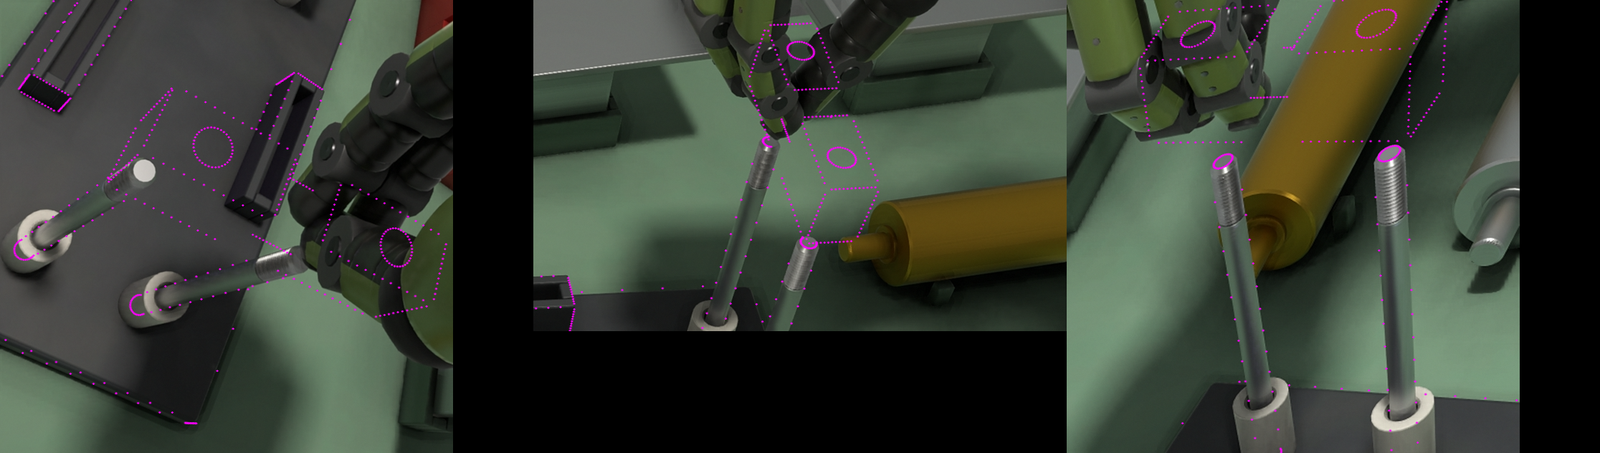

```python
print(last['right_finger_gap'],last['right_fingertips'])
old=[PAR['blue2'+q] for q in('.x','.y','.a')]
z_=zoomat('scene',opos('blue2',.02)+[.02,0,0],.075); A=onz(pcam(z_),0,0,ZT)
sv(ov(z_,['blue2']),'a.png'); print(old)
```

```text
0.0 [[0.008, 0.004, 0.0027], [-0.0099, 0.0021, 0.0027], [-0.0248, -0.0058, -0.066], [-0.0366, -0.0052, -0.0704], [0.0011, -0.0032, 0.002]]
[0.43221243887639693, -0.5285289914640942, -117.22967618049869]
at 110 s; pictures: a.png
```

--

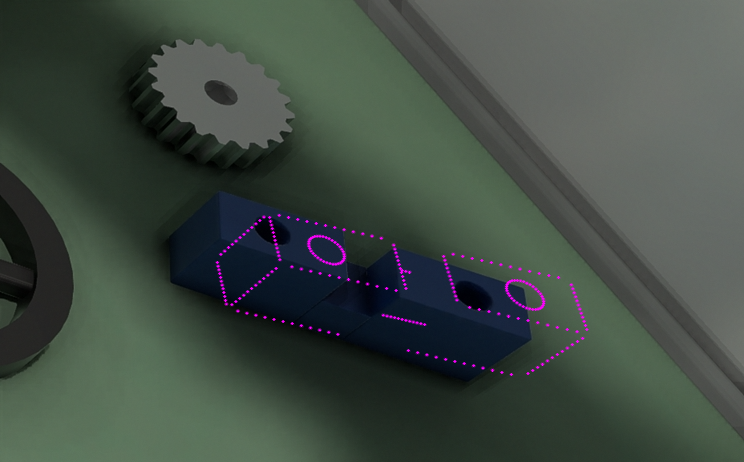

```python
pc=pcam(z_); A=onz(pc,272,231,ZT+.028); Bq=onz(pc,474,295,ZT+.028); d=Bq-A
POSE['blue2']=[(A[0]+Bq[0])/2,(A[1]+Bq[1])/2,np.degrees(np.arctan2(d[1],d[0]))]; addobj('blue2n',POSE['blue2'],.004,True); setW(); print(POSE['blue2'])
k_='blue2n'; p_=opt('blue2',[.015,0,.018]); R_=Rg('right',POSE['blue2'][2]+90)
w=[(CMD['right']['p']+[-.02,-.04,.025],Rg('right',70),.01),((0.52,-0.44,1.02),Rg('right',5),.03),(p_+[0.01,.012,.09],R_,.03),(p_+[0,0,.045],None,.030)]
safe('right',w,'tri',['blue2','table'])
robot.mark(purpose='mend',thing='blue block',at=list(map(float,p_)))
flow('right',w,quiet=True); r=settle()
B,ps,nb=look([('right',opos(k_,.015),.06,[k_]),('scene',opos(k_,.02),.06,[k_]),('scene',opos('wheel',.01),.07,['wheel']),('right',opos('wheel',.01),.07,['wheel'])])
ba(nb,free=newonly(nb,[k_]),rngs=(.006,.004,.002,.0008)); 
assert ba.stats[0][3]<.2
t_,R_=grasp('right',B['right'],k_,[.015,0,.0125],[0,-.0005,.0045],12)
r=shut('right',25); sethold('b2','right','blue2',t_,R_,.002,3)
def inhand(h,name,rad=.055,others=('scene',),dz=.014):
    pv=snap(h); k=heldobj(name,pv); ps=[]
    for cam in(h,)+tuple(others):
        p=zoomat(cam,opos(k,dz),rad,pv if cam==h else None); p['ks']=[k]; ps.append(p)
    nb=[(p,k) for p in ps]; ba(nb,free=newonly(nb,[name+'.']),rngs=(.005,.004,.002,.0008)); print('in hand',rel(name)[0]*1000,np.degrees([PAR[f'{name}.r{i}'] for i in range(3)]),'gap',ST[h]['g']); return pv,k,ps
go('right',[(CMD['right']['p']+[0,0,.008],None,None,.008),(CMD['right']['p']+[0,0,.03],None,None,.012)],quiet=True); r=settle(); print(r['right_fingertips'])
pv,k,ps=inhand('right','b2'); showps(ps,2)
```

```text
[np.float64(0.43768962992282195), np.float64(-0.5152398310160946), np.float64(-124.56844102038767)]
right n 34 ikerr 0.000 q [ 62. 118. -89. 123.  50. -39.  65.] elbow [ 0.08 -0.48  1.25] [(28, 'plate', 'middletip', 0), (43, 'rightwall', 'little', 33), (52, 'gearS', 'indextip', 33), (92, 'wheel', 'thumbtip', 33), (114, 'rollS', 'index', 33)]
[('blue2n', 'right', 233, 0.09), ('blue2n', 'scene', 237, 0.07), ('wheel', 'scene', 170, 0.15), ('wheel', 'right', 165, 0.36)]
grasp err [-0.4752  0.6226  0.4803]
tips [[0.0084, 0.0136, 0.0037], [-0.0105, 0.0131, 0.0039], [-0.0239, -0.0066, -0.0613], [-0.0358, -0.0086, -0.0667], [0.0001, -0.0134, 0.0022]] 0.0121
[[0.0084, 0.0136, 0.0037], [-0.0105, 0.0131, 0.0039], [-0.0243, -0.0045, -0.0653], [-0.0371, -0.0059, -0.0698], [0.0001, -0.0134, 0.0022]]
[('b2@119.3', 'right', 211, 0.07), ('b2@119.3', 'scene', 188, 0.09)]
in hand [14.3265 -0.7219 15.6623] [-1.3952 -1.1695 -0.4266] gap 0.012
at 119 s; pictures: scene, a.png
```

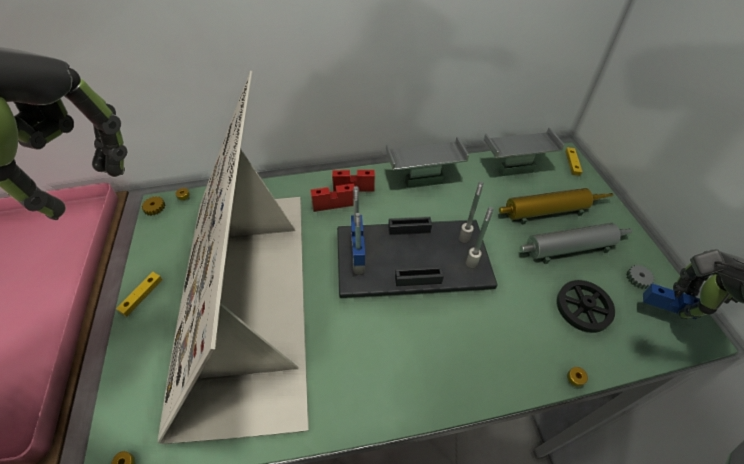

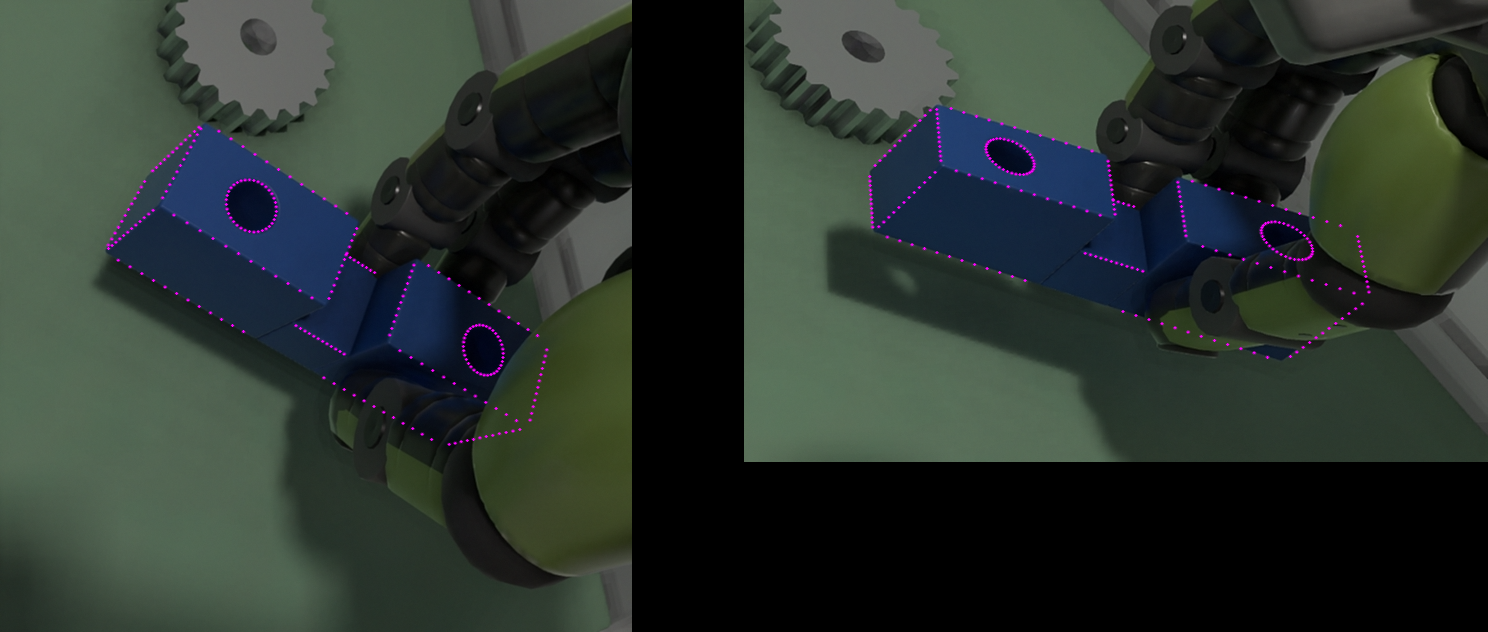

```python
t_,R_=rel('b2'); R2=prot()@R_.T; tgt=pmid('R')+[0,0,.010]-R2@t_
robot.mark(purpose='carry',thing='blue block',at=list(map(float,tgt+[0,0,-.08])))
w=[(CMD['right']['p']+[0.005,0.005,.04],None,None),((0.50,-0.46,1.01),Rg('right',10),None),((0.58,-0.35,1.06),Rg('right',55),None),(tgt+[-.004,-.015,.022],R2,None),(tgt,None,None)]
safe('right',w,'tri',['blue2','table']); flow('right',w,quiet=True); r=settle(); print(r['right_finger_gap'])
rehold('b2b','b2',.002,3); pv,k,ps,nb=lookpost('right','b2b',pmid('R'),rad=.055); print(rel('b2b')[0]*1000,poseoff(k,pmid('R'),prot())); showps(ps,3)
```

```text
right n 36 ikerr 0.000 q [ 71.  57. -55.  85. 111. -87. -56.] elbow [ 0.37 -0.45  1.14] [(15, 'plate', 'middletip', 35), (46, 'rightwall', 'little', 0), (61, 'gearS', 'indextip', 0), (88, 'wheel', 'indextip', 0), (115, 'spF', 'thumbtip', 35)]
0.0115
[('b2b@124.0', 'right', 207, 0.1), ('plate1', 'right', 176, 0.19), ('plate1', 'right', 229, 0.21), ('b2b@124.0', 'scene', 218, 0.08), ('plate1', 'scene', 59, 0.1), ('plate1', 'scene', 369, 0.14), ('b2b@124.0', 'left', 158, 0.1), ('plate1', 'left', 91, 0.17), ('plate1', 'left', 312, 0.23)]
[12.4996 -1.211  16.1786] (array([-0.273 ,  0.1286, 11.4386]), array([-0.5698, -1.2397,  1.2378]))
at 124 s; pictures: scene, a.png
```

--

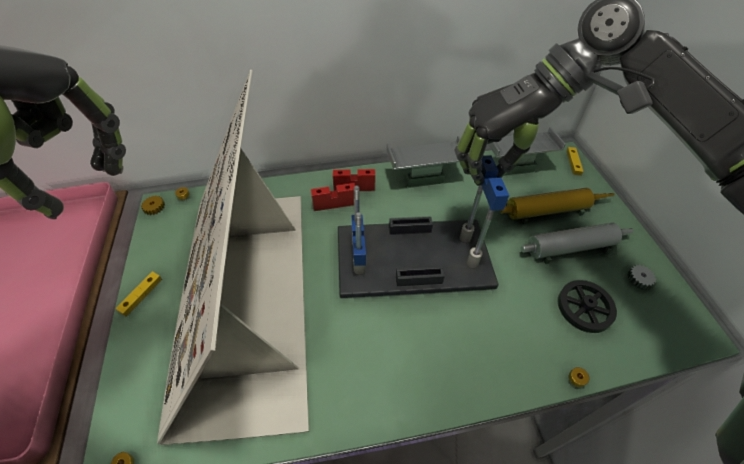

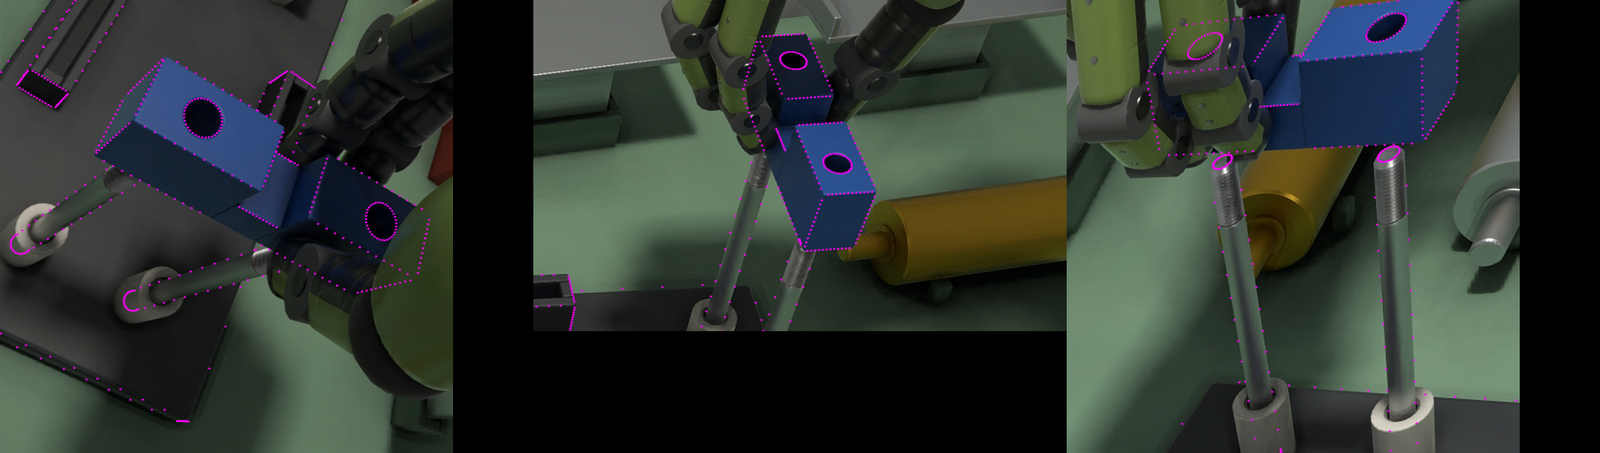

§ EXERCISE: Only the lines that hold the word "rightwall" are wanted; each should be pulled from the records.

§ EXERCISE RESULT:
right n 34 ikerr 0.000 q [ 62. 118. -89. 123.  50. -39.  65.] elbow [ 0.08 -0.48  1.25] [(28, 'plate', 'middletip', 0), (43, 'rightwall', 'little', 33), (52, 'gearS', 'indextip', 33), (92, 'wheel', 'thumbtip', 33), (114, 'rollS', 'index', 33)]
right n 36 ikerr 0.000 q [ 71.  57. -55.  85. 111. -87. -56.] elbow [ 0.37 -0.45  1.14] [(15, 'plate', 'middletip', 35), (46, 'rightwall', 'little', 0), (61, 'gearS', 'indextip', 0), (88, 'wheel', 'indextip', 0), (115, 'spF', 'thumbtip', 35)]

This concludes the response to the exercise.